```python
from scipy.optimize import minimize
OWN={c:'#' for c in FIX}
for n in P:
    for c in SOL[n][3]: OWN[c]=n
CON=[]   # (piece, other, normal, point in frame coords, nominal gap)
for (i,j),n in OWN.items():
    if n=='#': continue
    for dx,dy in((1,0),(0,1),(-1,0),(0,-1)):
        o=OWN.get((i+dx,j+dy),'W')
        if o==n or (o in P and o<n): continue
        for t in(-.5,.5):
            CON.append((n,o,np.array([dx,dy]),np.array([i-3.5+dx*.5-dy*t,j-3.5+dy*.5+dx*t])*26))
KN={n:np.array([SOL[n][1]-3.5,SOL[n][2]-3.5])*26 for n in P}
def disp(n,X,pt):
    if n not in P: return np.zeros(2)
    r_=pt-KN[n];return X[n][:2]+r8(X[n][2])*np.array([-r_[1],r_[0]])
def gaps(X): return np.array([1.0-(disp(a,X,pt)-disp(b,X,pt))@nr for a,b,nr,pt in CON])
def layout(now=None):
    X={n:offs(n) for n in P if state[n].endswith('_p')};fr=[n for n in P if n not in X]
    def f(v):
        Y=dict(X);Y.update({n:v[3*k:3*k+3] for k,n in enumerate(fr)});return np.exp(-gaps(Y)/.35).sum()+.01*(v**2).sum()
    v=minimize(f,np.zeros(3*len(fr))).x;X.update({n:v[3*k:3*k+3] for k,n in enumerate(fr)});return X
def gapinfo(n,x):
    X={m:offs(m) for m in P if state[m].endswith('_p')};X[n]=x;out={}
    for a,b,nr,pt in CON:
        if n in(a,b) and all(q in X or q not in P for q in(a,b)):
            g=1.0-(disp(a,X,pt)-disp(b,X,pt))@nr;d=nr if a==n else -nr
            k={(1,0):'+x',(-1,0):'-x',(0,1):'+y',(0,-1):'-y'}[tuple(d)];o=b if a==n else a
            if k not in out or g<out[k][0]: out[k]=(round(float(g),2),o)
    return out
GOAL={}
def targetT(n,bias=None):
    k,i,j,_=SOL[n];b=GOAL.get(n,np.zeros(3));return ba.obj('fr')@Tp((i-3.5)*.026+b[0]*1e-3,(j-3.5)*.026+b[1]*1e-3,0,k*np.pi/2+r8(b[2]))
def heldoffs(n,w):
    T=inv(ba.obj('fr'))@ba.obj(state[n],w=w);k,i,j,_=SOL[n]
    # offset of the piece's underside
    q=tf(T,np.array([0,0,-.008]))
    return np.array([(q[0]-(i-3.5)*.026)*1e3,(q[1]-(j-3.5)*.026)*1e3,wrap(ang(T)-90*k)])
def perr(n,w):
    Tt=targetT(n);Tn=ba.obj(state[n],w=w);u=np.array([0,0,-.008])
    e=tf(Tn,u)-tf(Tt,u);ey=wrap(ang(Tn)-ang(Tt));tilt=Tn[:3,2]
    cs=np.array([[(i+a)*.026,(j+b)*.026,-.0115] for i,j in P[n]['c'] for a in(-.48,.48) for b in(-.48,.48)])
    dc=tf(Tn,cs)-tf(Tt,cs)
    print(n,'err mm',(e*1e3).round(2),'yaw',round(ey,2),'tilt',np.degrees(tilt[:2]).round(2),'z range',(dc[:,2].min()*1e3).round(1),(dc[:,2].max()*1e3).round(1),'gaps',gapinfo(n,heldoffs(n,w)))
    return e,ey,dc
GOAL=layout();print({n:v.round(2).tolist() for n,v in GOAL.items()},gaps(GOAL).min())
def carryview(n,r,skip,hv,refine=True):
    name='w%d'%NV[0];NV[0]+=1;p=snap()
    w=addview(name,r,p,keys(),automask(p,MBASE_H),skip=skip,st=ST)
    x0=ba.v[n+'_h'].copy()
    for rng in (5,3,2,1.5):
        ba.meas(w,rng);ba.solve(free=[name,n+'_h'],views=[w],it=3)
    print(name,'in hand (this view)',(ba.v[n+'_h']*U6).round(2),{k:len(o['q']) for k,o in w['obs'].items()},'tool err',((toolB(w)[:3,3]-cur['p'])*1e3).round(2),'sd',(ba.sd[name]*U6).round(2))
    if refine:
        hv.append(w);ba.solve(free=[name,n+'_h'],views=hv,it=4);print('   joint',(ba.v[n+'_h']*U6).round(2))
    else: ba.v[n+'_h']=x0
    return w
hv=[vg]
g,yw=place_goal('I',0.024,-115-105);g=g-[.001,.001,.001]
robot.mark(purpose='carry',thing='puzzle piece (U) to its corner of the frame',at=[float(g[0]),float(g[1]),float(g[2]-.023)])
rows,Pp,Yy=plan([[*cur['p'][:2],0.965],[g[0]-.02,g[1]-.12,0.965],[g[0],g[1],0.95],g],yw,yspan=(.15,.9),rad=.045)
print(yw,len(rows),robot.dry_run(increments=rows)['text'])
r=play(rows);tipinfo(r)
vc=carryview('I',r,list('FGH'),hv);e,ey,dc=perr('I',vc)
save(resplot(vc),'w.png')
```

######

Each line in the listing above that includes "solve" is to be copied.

        ba.meas(w,rng);ba.solve(free=[name,n+'_h'],views=[w],it=3)
        hv.append(w);ba.solve(free=[name,n+'_h'],views=hv,it=4);print('   joint',(ba.v[n+'_h']*U6).round(2))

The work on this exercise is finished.